Uno de cada cuatro chicos entre 15 y 29 años piensa que el botellón es algo normal, según el informe de 2008 del Instituto de la Juventud. Y estudios realizados en la Facultad de Psicología de la Universidad de Valencia establecen que un 69% de los adolescentes participa en ellos una vez al mes. “¿Cómo no van a verlo normal si ven beber a sus mayores a las puertas de bares y restaurantes?”, se pregunta una vecina que tiene junto a su domicilio un bar con terraza. Para esta madrileña, las mesas informales que surgen junto a algunos bares para que los clientes puedan fumar constituyen un botellón civilizado o legal. “Los chicos no hacen más que copiarlos de forma más o menos descontrolada”, añade.

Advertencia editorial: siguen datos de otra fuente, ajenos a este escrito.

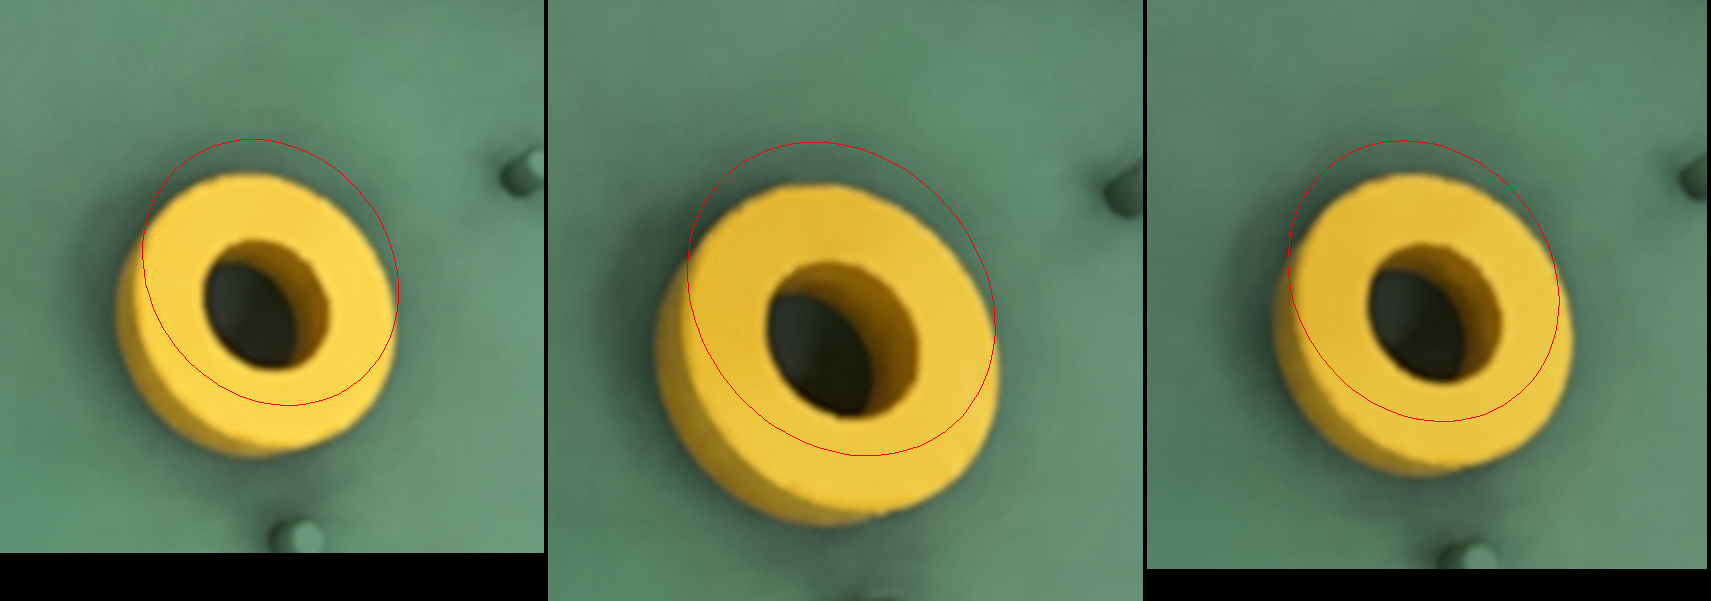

“Hace años, cuando mi hijo era adolescente, los telediarios daban con frecuencia noticias que relacionaban a los jóvenes con el botellón”, confiesa un padre con un hijo ya en la Universidad. “Me preguntaba entonces cómo era posible que un adolescente no asociara juventud y botellón”, añade. Naturalmente, el padre no cuestiona que esas noticias fueran ciertas, pero temía las consecuencias de que este comportamiento se generalizara.
¿Qué hacen los padres ante esa marea social que asocia botellón y juerga juvenil y que da por hecho que todo chico entre 13 y 18 años verá pasar delante de sus ojos vasos gigantes de cerveza o sorprendentes mezclas baratas? Si al final del siglo pasado uno de cada cinco adolescentes admitía que se había emborrachado en el último mes, ahora uno de cada dos reconoce que abusa de la bebida. “Yo intento retrasar esa iniciación recordando a mi hija que su organismo no está preparado para metabolizar el alcohol, que le puede afectar a su desarrollo y que debe esperar a los 18 años”, dice Sara, madre de una chica de 15 años. “Y de momento me hace caso. Pero una vez que note que ha empezado a beber, más que en prohibírselo me centraré en que no abuse, animándola a un consumo moderado y responsable”, añade. Oliva propugna algo parecido: “Es fundamental inculcarles una actitud crítica que les ayude a no dejarse llevar por ese ambiente de consumo alcohólico desmedido”, señala.
Fumar ya no tiene esa función estética y misteriosa que atraía a otras generaciones, pero sigue formando parte de lo prohibido y de los ritos que dejan atrás la infancia. “Yo tardé en fumar porque no fui a clase el día en que muchos de mis compañeros empezaron a hacerlo. Me habían operado y estuve unas semanas sin ir al colegio. Cuando volví, todos fumaban. Menos yo”, recuerda una enfermera.
Uno de cada cuatro chicos entre 14 y 18 años fuma porros, según la encuesta estatal sobre drogas en enseñanzas secundarias (Estudes). Un porcentaje relativamente estable después de que en los años noventa se produjera un repunte en el consumo. Los problemas empiezan cuando ese porro de fin de semana o de las fiestas de cumpleaños pasa a ser diario, algo que le sucede al 3,2% de los adolescentes. Algunos logran durante una temporada mantener cierta doble vida ante sus padres, como una alumna que ocultaba una china en el estuche de pinturas para fumársela con sus amigos al salir de clase. Un hábito que se descubrió cuando los profesores notaron que su rendimiento bajaba a pesar de ser buena alumna, y que interrumpía las clases con comentarios graciosos o inoportunos.